Objectives: This application defines a program to further the research career of a promising junior investigator within a mentored setting. Successful completion would allow the investigator to initiate a career as an independent clinician-scientist, conducting translational research directed at creating and evaluating therapeutics and vaccine candidates for herpes simplex virus (HSV), with the related goal of improving the understanding of immunity to HSV. The specific project for this application investigates the importance of HSV interactions with its principal entry receptors on neonatal disease and the influence of an interaction between an HSV glycoprotein and an immune signaling protein on memory immunity to HSV. Background: Herpes simplex viruses are common human pathogens, infecting more than 60% of American adults, with newborns particularly susceptible to severe disease. HSV initially infects cells after interacting with one of two principal receptors, HVEM and nectin.
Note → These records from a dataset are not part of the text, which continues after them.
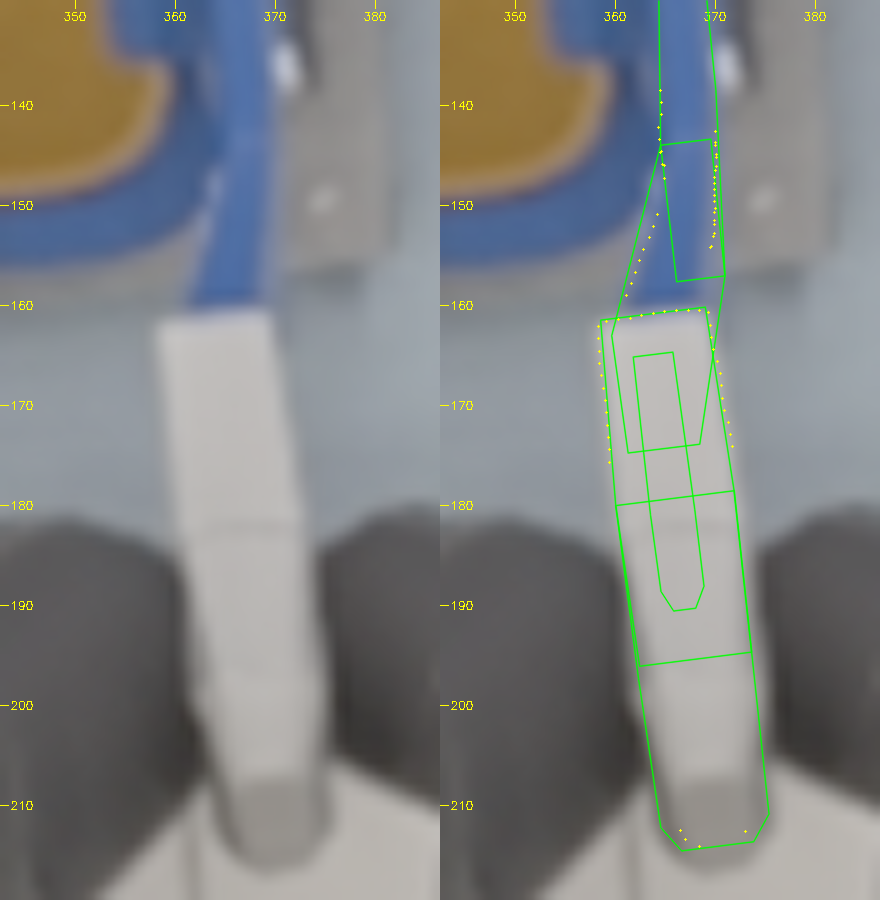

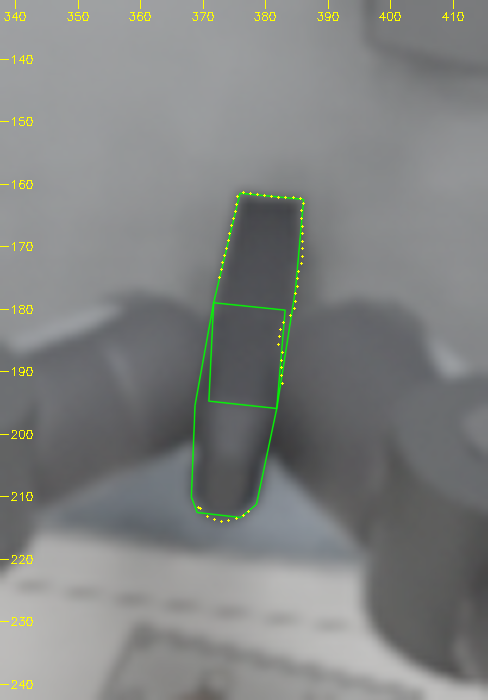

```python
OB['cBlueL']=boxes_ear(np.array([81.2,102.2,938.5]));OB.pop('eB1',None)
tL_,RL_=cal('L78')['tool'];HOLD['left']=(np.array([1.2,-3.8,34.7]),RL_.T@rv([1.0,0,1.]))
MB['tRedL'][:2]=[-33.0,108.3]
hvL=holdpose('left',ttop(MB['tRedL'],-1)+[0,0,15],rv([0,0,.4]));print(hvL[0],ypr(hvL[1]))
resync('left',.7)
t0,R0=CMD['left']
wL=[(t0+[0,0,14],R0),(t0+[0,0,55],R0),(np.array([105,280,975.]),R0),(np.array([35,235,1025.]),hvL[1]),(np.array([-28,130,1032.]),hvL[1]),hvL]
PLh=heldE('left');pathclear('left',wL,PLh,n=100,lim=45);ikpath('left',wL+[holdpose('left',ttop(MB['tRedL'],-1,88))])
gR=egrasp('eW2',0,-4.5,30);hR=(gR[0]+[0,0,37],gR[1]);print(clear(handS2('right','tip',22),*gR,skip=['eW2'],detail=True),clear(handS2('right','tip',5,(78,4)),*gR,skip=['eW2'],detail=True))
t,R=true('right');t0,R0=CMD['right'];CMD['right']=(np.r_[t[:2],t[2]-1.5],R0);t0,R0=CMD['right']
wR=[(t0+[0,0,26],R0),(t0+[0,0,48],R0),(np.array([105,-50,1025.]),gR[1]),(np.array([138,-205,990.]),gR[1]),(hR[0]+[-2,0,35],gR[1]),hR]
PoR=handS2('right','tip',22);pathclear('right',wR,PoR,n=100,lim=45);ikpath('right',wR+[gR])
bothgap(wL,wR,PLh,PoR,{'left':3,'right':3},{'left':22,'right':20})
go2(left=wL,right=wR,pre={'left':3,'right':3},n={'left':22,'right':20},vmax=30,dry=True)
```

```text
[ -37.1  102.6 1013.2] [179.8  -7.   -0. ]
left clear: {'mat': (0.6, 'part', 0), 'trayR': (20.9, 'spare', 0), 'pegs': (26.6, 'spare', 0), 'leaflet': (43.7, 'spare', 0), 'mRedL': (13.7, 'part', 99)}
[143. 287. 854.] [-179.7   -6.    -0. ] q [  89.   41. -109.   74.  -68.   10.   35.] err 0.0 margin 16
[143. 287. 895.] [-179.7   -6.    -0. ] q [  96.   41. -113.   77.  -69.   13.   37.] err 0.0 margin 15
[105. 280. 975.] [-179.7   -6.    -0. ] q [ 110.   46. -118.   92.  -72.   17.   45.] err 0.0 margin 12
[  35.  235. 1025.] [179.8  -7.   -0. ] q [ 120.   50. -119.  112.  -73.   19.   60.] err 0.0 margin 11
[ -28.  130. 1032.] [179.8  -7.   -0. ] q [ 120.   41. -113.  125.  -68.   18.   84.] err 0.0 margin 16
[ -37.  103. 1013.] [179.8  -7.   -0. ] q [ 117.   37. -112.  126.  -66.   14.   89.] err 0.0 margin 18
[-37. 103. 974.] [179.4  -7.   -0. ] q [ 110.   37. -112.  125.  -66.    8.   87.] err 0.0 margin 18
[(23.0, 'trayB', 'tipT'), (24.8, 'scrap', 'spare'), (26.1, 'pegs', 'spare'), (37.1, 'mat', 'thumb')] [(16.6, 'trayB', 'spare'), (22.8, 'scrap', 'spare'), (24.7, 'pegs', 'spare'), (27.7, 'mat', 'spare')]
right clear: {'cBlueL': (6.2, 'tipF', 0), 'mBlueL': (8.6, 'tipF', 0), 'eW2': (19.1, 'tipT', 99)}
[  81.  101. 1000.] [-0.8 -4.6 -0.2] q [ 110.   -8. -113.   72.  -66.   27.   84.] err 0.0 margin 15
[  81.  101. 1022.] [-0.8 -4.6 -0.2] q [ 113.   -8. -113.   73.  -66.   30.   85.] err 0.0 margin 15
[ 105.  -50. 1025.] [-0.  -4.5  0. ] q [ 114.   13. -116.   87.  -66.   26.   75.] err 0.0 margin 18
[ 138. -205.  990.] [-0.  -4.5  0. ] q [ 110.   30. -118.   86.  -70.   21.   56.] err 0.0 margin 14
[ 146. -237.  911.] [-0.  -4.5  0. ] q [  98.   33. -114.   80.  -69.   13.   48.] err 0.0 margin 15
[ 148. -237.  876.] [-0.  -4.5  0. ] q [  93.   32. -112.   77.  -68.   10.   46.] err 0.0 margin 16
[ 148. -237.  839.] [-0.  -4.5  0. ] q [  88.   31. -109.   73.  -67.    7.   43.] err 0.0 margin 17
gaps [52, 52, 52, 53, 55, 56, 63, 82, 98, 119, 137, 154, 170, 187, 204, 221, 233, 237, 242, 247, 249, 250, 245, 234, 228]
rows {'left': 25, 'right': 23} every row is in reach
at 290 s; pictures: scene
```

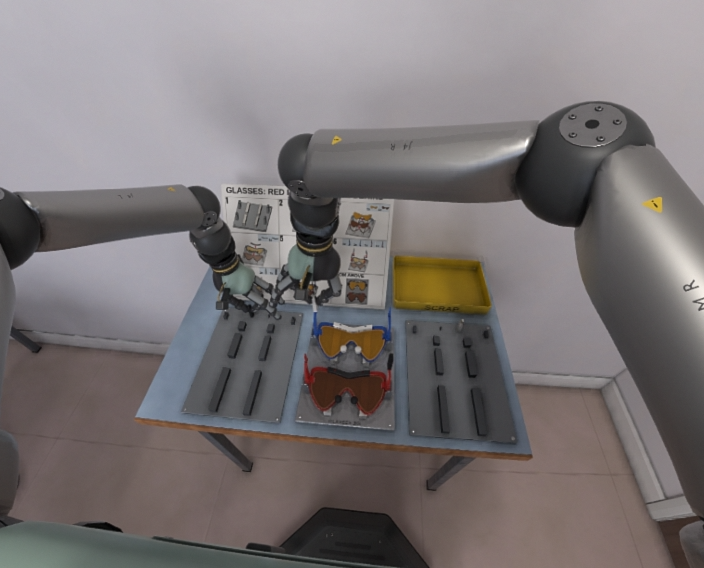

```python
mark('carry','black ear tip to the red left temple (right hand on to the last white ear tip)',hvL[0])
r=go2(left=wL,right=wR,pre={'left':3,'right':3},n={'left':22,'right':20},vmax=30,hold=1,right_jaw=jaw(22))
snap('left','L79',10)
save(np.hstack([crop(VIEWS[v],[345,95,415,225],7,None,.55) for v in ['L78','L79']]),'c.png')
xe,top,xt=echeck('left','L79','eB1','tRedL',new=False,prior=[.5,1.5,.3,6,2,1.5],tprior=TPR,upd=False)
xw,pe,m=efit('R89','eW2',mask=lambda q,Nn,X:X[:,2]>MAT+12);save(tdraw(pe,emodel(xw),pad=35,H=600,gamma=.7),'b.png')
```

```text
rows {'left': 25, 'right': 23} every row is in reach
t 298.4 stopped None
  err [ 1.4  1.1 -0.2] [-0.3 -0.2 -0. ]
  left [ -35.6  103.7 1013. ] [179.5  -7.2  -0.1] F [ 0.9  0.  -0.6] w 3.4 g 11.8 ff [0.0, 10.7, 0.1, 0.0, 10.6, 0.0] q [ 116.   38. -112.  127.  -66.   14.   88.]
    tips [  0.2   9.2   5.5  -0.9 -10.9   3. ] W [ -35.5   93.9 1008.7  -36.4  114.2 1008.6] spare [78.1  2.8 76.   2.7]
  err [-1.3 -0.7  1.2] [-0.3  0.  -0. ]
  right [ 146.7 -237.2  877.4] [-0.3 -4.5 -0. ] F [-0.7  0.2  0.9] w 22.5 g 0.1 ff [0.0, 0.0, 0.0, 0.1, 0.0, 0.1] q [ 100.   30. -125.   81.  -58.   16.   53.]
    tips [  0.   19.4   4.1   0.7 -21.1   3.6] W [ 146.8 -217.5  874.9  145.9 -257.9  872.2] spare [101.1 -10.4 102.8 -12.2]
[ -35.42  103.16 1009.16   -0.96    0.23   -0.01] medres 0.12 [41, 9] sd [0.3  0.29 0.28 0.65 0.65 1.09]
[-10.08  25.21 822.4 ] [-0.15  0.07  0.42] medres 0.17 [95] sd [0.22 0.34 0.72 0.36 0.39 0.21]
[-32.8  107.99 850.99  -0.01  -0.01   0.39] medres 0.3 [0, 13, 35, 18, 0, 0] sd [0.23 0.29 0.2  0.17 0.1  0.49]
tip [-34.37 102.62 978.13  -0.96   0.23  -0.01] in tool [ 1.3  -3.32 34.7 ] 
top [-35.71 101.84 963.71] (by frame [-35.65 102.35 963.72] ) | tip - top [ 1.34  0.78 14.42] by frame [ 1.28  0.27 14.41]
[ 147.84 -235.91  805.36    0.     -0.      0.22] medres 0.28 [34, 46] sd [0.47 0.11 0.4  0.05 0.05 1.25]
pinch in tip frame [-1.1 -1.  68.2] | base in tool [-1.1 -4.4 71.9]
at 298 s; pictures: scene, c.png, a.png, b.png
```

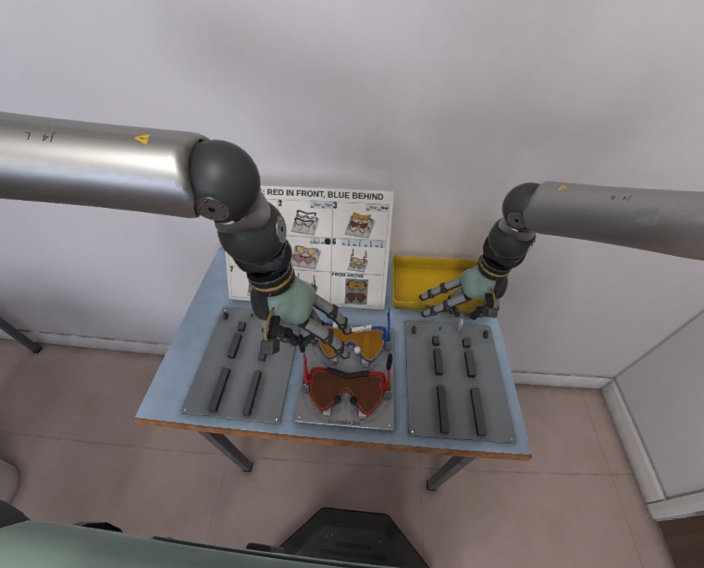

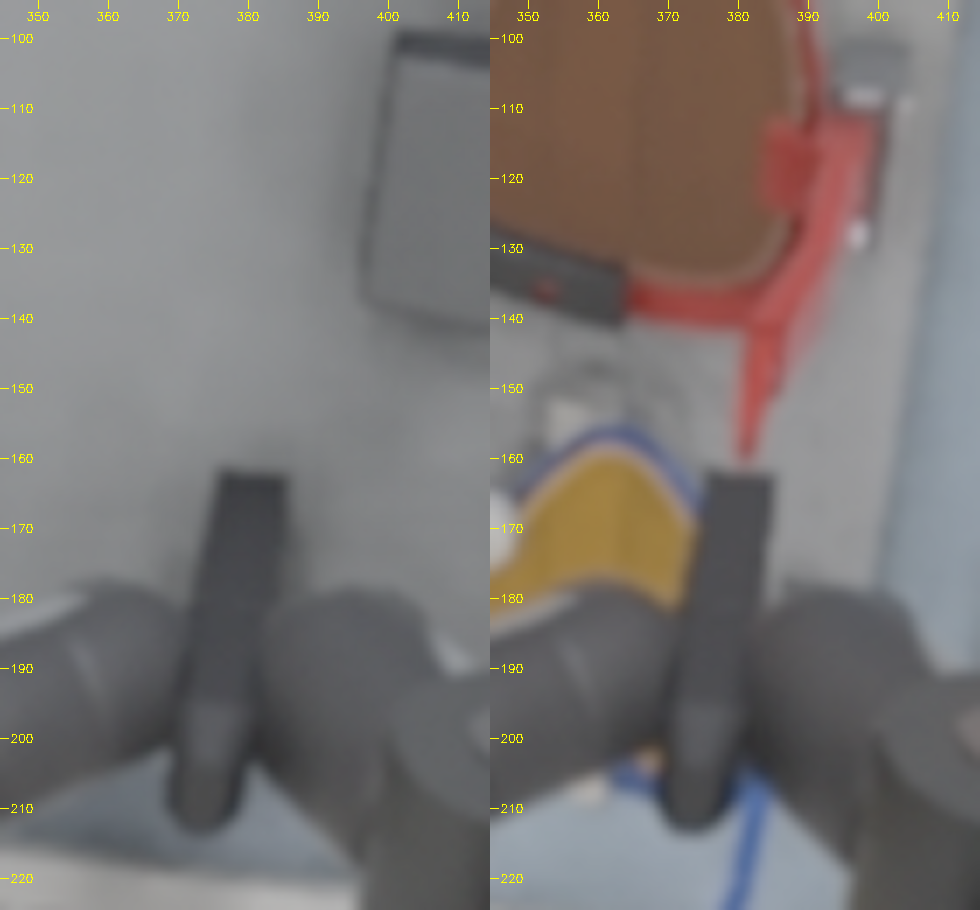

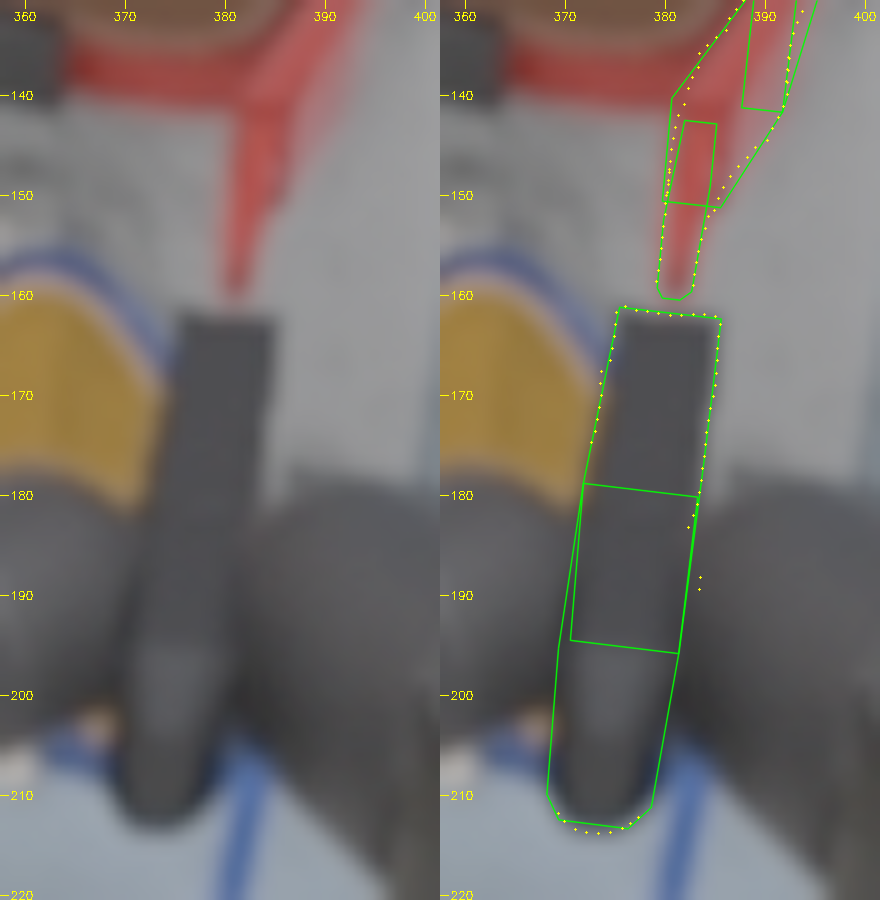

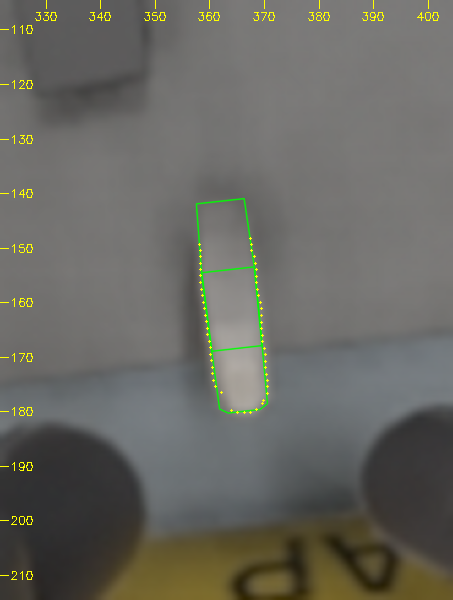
Prior published data suggest that neurologic disease is largely related to viral entry using nectin;our preliminary data suggest that the virus may manipulate memory immunity by engagement of HVEM. Research design and methods:
In Specific Aim 1 of this project, we will prime immunity to HSV in adult female mice by intravaginal infection with attenuated HSV-2, using either wild-type virus or virus altered to abrogate binding to HVEM. We will then rigorously investigate the memory lymphocyte response after challenge with either wild-type or mutant virus, addressing the hypothesis that regulatory T-cell responses at the mucosa are altered in the memory phase by initial viral interaction with HVEM.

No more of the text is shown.